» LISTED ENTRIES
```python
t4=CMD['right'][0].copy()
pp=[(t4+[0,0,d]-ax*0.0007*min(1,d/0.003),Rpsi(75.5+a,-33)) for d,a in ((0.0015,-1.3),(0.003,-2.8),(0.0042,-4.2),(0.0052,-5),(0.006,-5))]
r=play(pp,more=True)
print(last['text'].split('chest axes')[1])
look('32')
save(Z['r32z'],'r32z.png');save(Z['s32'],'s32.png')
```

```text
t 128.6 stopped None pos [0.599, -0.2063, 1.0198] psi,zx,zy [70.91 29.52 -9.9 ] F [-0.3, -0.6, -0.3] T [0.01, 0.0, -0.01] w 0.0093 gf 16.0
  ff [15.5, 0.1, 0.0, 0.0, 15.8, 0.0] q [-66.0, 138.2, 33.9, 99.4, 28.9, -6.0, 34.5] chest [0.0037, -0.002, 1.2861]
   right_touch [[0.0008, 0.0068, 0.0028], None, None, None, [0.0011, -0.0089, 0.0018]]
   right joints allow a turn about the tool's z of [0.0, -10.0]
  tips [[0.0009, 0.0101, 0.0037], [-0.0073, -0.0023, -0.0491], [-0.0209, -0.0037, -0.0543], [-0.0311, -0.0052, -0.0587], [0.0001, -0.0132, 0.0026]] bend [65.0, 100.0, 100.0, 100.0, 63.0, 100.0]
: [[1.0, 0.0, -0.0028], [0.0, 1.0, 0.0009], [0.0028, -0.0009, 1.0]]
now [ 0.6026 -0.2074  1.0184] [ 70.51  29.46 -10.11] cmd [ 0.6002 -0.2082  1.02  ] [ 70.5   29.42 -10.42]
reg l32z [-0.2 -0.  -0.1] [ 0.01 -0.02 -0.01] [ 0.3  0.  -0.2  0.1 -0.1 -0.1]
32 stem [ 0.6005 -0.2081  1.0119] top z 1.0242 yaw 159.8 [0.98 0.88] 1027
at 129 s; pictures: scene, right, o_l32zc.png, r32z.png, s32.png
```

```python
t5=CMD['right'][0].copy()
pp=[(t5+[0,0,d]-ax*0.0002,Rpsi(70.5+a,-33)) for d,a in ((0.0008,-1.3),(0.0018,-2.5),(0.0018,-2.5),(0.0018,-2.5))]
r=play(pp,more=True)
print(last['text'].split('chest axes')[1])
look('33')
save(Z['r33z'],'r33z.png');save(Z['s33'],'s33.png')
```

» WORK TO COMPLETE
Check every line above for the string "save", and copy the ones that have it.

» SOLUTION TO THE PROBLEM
save(Z['r32z'],'r32z.png');save(Z['s32'],'s32.png')
save(Z['r33z'],'r33z.png');save(Z['s33'],'s33.png')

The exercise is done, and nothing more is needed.